Answer
The maximum number of 300 cartons of food and 200 cartons of clothes per shipment can be sent at a time.
Work Step by Step
Given that, one carton of food feeds 12 people and one carton of clothing helps 5 people.
Say x number of cartons of food and y number of cartons of clothing per plane shipment are enough to provide maximum help to the people.

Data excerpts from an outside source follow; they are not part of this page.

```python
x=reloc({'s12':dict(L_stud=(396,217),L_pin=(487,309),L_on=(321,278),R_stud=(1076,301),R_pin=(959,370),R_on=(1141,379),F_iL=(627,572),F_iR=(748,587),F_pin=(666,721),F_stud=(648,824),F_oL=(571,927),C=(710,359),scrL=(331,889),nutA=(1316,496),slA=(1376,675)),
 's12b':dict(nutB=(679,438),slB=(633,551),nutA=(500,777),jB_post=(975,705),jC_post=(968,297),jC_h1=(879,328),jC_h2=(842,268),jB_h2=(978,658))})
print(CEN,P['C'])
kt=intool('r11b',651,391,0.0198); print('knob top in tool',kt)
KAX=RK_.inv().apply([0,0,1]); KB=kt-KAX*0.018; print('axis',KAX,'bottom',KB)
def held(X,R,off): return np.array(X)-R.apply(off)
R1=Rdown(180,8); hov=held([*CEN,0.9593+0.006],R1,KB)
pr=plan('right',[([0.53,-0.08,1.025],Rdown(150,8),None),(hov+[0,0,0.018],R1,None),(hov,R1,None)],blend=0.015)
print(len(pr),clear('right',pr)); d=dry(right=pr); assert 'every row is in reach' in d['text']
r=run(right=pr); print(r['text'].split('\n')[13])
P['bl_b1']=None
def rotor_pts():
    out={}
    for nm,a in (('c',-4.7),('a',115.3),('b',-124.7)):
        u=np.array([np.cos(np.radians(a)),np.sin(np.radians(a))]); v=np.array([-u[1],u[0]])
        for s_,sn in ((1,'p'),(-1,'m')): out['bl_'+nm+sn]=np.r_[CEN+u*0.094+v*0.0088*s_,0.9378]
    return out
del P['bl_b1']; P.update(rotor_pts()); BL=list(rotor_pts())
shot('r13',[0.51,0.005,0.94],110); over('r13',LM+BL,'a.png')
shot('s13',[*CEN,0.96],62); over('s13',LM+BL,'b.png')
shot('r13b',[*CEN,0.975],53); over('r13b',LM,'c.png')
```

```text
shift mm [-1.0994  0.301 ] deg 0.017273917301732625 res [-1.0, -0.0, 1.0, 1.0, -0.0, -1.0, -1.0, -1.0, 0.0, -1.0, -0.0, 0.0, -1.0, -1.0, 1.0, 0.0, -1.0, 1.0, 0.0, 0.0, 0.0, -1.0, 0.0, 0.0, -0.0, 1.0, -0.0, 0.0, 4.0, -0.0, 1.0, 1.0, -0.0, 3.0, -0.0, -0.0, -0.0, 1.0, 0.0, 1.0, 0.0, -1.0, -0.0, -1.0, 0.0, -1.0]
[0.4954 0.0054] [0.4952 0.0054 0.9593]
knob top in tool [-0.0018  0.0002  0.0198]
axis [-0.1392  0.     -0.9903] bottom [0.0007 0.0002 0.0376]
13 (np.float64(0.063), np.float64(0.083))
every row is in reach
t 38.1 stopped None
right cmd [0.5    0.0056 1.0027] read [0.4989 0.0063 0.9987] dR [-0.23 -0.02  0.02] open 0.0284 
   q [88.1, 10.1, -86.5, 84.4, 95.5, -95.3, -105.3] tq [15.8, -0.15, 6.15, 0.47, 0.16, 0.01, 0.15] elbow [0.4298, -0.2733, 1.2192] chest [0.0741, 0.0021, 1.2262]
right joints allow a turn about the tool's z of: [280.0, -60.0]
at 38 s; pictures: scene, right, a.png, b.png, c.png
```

Possible objective function to define help provided to maximum number of people can be represented as
\[z=12x+5y\]
The weight constraint about the number of food boxes and clothing boxes results in
\[\begin{align}
& 50x+20y\le 19,000 \\
& 5x+2y\le 1900
\end{align}\]
The volume constraint about the number of boxes results in
\[\begin{align}
& 20x+10y\le 8000 \\
& 2x+y\le 800
\end{align}\]
The number of boxes for food and clothing is a non-negative number and provides another constraint as
\[\begin{align}
& x\ge 0 \\
& y\ge 0
\end{align}\]
Now,try to maximize the value of objective function\[z=12x+5y\] according to the above constraints.
For this, try to find out the vertex points from the linear equations of the above inequalities viz. \[2x+y=800,\text{ }5x+2y=1900,\text{ }x=0,\text{ }y=0\].
Set 0 for y in the equation\[2x+y=800\]to get
\[\begin{align}
& 2x+0=800 \\
& 2x=800 \\
& x=400
\end{align}\]
This provides x-intercepts as 400 and we get the vertex point as \[\left( 400,0 \right)\].
Set \[0\]for y in the equation\[5x+2y=1900\]to get
\[\begin{align}
& 5x+2.0=1900 \\
& 5x=1900 \\
& x=380
\end{align}\]
Thus,we get x-intercepts as 380 and we get the next vertex point as \[\left( 380,0 \right)\].
Now, set 0 for x in the equation\[2x+y=800\]to get
\[\begin{align}
& 2.0+y=800 \\
& 0+y=800 \\
& y=800
\end{align}\]
We get the y-intercepts as 800 and we get the next vertex point as \[\left( 0,800 \right)\].
Setting 0 for x in the equation\[5x+2y=1900\]gives
\[\begin{align}
& 5.0+2y=1900 \\
& 0+2y=1900 \\
& y=950
\end{align}\]
So,we get the next y-intercepts as 950and another vertex point as \[\left( 0,950 \right)\].
Vertex point \[\left( 0,0 \right)\]is the result of the intersection point of axis lines\[x=0,y=0\].
One more vertex point is possible from the intersection points of equations\[2x+y=800\text{ and }5x+2y=1900\].
Solve these equations together by multiplying the first equation by \[-2\] and then adding it to the second equation as follows:
\[\begin{align}
& -2\left( 2x+y \right)+5x+2y=-2\left( 800 \right)+1900 \\
& -4x-2y+5x+2y=-1600+1900 \\
& x=300
\end{align}\]
Back substitute\[x=300\]in\[2x+y=800\] to obtain
\[\begin{align}
& 2\left( 300 \right)+y=800 \\
& 600+y=800 \\
& y=200
\end{align}\]
Another vertex point is\[\left( 300,200 \right)\].
Consider a test point\[\left( 0,0 \right)\]. This will be used to determine the shaded region.
For \[2x+y\le 800\], we have
\[\begin{align}
& 2\left( 0 \right)+\left( 0 \right)\le 800 \\
& 0\le 800
\end{align}\]
As this inequality holds true, the shaded region would be toward the origin.
For \[5x+2y\le 1900\], we have
\[\begin{align}
& 5\left( 0 \right)+2\left( 0 \right)\le 1900 \\
& 0\le 1900
\end{align}\]
As this inequality holds true, the shaded region would be toward the origin.